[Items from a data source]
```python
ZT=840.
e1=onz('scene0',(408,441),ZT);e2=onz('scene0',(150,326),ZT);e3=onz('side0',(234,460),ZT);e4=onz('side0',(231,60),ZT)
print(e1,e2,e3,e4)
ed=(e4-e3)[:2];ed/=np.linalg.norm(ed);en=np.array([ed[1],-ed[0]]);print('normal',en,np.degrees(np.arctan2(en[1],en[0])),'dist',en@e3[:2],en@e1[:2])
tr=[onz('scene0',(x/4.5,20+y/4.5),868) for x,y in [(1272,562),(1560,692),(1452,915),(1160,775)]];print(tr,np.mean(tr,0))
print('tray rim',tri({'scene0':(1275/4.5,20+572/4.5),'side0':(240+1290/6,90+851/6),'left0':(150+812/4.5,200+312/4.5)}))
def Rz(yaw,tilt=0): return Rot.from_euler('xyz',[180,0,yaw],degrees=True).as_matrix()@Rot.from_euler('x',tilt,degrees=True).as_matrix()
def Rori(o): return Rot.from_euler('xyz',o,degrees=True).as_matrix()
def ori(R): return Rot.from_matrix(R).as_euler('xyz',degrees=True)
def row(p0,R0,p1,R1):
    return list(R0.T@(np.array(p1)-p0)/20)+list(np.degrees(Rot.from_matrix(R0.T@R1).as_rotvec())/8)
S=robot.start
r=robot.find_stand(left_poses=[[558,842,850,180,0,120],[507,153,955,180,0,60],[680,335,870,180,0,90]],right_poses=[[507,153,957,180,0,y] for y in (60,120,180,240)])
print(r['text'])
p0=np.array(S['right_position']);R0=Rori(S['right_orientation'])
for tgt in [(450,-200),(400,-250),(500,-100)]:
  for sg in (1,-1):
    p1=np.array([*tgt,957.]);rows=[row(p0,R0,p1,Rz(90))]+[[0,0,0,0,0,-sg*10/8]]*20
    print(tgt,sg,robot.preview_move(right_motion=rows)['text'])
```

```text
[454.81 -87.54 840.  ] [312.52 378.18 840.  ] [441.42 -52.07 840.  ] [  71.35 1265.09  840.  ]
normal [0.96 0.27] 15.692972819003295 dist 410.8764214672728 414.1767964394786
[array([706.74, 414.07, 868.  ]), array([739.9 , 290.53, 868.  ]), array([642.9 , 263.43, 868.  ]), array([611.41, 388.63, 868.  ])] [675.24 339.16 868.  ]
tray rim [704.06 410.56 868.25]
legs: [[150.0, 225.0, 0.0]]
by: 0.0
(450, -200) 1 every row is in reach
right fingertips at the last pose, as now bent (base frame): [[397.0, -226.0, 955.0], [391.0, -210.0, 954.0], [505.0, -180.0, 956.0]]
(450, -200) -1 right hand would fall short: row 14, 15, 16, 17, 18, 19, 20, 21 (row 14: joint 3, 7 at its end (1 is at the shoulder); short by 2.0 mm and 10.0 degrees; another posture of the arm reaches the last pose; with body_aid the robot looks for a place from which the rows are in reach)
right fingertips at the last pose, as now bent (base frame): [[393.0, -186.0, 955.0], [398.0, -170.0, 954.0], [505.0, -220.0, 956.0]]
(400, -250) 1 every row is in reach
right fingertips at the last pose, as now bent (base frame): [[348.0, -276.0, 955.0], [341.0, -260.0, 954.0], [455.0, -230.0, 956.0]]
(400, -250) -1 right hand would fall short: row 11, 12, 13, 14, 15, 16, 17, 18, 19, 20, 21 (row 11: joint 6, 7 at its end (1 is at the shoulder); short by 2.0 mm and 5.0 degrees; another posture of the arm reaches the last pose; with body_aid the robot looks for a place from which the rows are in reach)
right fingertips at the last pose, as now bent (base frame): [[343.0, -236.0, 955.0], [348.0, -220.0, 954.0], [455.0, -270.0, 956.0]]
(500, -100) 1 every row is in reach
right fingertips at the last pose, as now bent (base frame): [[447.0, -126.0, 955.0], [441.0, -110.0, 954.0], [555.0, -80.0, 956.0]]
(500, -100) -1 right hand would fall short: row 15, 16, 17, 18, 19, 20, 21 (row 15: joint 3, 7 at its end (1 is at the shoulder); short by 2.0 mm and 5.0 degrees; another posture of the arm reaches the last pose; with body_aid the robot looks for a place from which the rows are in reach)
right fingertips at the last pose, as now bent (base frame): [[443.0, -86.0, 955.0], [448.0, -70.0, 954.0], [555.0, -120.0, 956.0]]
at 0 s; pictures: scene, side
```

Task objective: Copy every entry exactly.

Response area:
```python
ZT=840.
e1=onz('scene0',(408,441),ZT);e2=onz('scene0',(150,326),ZT);e3=onz('side0',(234,460),ZT);e4=onz('side0',(231,60),ZT)
print(e1,e2,e3,e4)
ed=(e4-e3)[:2];ed/=np.linalg.norm(ed);en=np.array([ed[1],-ed[0]]);print('normal',en,np.degrees(np.arctan2(en[1],en[0])),'dist',en@e3[:2],en@e1[:2])
tr=[onz('scene0',(x/4.5,20+y/4.5),868) for x,y in [(1272,562),(1560,692),(1452,915),(1160,775)]];print(tr,np.mean(tr,0))
print('tray rim',tri({'scene0':(1275/4.5,20+572/4.5),'side0':(240+1290/6,90+851/6),'left0':(150+812/4.5,200+312/4.5)}))
def Rz(yaw,tilt=0): return Rot.from_euler('xyz',[180,0,yaw],degrees=True).as_matrix()@Rot.from_euler('x',tilt,degrees=True).as_matrix()
def Rori(o): return Rot.from_euler('xyz',o,degrees=True).as_matrix()
def ori(R): return Rot.from_matrix(R).as_euler('xyz',degrees=True)
def row(p0,R0,p1,R1):
    return list(R0.T@(np.array(p1)-p0)/20)+list(np.degrees(Rot.from_matrix(R0.T@R1).as_rotvec())/8)
S=robot.start
r=robot.find_stand(left_poses=[[558,842,850,180,0,120],[507,153,955,180,0,60],[680,335,870,180,0,90]],right_poses=[[507,153,957,180,0,y] for y in (60,120,180,240)])
print(r['text'])
p0=np.array(S['right_position']);R0=Rori(S['right_orientation'])
for tgt in [(450,-200),(400,-250),(500,-100)]:
  for sg in (1,-1):
    p1=np.array([*tgt,957.]);rows=[row(p0,R0,p1,Rz(90))]+[[0,0,0,0,0,-sg*10/8]]*20
    print(tgt,sg,robot.preview_move(right_motion=rows)['text'])
```

```text
[454.81 -87.54 840.  ] [312.52 378.18 840.  ] [441.42 -52.07 840.  ] [  71.35 1265.09  840.  ]
normal [0.96 0.27] 15.692972819003295 dist 410.8764214672728 414.1767964394786
[array([706.74, 414.07, 868.  ]), array([739.9 , 290.53, 868.  ]), array([642.9 , 263.43, 868.  ]), array([611.41, 388.63, 868.  ])] [675.24 339.16 868.  ]
tray rim [704.06 410.56 868.25]
legs: [[150.0, 225.0, 0.0]]
by: 0.0
(450, -200) 1 every row is in reach
right fingertips at the last pose, as now bent (base frame): [[397.0, -226.0, 955.0], [391.0, -210.0, 954.0], [505.0, -180.0, 956.0]]
(450, -200) -1 right hand would fall short: row 14, 15, 16, 17, 18, 19, 20, 21 (row 14: joint 3, 7 at its end (1 is at the shoulder); short by 2.0 mm and 10.0 degrees; another posture of the arm reaches the last pose; with body_aid the robot looks for a place from which the rows are in reach)
right fingertips at the last pose, as now bent (base frame): [[393.0, -186.0, 955.0], [398.0, -170.0, 954.0], [505.0, -220.0, 956.0]]
(400, -250) 1 every row is in reach
right fingertips at the last pose, as now bent (base frame): [[348.0, -276.0, 955.0], [341.0, -260.0, 954.0], [455.0, -230.0, 956.0]]
(400, -250) -1 right hand would fall short: row 11, 12, 13, 14, 15, 16, 17, 18, 19, 20, 21 (row 11: joint 6, 7 at its end (1 is at the shoulder); short by 2.0 mm and 5.0 degrees; another posture of the arm reaches the last pose; with body_aid the robot looks for a place from which the rows are in reach)
right fingertips at the last pose, as now bent (base frame): [[343.0, -236.0, 955.0], [348.0, -220.0, 954.0], [455.0, -270.0, 956.0]]
(500, -100) 1 every row is in reach
right fingertips at the last pose, as now bent (base frame): [[447.0, -126.0, 955.0], [441.0, -110.0, 954.0], [555.0, -80.0, 956.0]]
(500, -100) -1 right hand would fall short: row 15, 16, 17, 18, 19, 20, 21 (row 15: joint 3, 7 at its end (1 is at the shoulder); short by 2.0 mm and 5.0 degrees; another posture of the arm reaches the last pose; with body_aid the robot looks for a place from which the rows are in reach)
right fingertips at the last pose, as now bent (base frame): [[443.0, -86.0, 955.0], [448.0, -70.0, 954.0], [555.0, -120.0, 956.0]]
at 0 s; pictures: scene, side
```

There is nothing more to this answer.